I found that in both occasions, I was not the same. I couldn't think straight, I felt like I was much less intelligent and much less articulated, and much more anxious. I did not feel like I was myself, I felt as if I was in hell and had no idea when I was going to be getting out of it. It wasn't like I was totally out of the world or anything, and with much effort I probably would've been able to appear normal to other people, but on the inside, it ###$' SUCKED. Thank God neither occasion lasted long.
I haven't had another one of those since then but it has only been 3 or 4 weeks. The first occasion happened a long time ago (like 6 months?).
I have been battling some social anxiety for a little while but very recently it seems I have overcome it and managed to kill it altogether. I have been very relaxed lately and performing better in social situations than ever in the past. My social anxiety was irrational and I guess it just came from me not being sure of myself in social situations. This is actually a good sign since I have done well to make this no longer an issue. Do Bipolar people experience social anxiety?
I am not on any medication. I have not been diagnosed with anything (except ADD as a kid but the doctor was a ######6 idiot, I was just a bored kid who wasn't trying).

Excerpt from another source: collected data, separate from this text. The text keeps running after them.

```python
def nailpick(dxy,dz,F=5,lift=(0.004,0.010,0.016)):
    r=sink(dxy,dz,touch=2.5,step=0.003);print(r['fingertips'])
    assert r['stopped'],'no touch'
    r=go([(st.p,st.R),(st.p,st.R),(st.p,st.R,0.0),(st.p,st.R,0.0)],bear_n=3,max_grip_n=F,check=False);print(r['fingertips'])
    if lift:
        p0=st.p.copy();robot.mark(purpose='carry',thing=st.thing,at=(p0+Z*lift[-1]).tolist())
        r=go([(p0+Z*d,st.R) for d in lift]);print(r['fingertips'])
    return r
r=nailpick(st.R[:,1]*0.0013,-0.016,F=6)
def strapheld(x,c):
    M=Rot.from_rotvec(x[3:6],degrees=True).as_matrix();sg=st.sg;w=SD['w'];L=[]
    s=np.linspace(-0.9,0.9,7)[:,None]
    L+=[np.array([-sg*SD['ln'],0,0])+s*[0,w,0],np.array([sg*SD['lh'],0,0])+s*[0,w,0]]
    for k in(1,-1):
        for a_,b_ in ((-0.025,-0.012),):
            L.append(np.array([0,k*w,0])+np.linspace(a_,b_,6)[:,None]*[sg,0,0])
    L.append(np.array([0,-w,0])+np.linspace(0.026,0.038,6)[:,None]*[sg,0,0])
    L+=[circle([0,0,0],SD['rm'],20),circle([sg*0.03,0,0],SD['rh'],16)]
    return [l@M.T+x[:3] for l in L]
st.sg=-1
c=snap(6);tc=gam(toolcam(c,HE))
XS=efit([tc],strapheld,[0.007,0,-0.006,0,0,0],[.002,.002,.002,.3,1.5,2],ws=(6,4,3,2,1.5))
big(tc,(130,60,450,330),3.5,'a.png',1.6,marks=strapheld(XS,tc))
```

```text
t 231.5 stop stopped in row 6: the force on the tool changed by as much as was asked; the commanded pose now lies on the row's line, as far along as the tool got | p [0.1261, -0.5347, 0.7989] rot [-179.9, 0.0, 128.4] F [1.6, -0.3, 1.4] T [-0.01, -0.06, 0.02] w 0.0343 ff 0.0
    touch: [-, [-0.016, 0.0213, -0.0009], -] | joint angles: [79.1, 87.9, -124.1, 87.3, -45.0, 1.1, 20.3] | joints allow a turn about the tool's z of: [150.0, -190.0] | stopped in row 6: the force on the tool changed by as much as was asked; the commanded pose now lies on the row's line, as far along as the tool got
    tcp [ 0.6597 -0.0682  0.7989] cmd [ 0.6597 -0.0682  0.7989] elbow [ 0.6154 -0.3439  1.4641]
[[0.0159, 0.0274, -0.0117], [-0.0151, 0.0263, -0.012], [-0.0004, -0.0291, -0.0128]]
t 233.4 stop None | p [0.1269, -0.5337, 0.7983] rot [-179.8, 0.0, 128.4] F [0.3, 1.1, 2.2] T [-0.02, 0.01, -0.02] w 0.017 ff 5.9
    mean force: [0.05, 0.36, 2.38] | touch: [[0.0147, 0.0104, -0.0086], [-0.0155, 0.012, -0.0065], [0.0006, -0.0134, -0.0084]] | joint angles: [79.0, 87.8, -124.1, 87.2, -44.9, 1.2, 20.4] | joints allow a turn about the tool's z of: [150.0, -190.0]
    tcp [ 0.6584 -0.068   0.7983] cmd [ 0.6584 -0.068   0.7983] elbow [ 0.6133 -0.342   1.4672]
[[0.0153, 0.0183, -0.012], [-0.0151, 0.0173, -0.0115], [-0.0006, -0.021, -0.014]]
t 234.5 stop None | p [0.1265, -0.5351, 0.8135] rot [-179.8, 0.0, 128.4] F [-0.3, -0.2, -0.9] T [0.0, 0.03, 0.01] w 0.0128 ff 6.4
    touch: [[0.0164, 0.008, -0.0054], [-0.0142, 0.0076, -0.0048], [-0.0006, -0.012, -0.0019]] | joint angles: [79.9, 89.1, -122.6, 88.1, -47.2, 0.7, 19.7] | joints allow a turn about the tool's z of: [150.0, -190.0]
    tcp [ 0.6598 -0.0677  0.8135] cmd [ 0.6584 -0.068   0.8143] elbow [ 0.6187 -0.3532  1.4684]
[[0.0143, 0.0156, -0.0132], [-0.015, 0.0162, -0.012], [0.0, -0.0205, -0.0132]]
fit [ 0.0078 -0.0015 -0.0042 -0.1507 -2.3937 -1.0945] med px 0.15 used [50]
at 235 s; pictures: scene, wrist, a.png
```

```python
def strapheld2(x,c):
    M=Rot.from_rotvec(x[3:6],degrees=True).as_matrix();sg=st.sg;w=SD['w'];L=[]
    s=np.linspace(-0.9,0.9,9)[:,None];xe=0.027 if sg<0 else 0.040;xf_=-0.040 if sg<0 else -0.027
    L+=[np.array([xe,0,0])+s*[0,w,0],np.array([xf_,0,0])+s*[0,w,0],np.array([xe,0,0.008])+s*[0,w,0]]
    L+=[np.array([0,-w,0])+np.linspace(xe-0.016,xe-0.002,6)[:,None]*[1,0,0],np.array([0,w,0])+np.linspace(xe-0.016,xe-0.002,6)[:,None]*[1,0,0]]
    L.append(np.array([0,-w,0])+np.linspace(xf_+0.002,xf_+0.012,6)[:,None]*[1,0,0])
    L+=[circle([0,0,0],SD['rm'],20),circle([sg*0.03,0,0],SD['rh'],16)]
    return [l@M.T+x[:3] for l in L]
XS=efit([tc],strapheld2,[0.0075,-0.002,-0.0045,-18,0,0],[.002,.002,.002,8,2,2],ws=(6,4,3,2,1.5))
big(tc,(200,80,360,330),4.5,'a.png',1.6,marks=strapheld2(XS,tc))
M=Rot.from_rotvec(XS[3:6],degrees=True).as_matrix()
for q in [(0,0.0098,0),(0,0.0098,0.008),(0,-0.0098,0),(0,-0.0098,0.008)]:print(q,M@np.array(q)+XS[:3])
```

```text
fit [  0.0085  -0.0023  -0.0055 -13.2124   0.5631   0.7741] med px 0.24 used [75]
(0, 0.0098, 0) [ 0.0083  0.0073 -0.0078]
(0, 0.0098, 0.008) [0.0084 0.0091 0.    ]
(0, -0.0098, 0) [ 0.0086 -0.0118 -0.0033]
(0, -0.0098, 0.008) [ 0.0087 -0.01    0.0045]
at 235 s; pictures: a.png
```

What I would like is for someone who is certain that they have Bipolar Disorder, to please perhaps tell me of what it was like when they were initially beginning to realize that something was "wrong". If I have Bipolar Disorder it hasn't quite come out yet, I think, because I am clearly not an extreme case (yet). Usually my mood is nothing to think about and there's nothing abnormal about it (I used to be pretty moody but lately I'm mostly just happy all the time.) If I am like this for the rest of my life then my problems will be pretty damn small. I'm just worried that things could become exacerbated and I have only witnessed the smallest fraction of my problems in the future.
So, if you know you have bipolar disorder, could you perhaps inform me of some experiences you went through when you were first beginning to witness the disorder taking its effect on you, or anything is helpful. How did you know you had bipolar disorder? What lead to you figuring it out?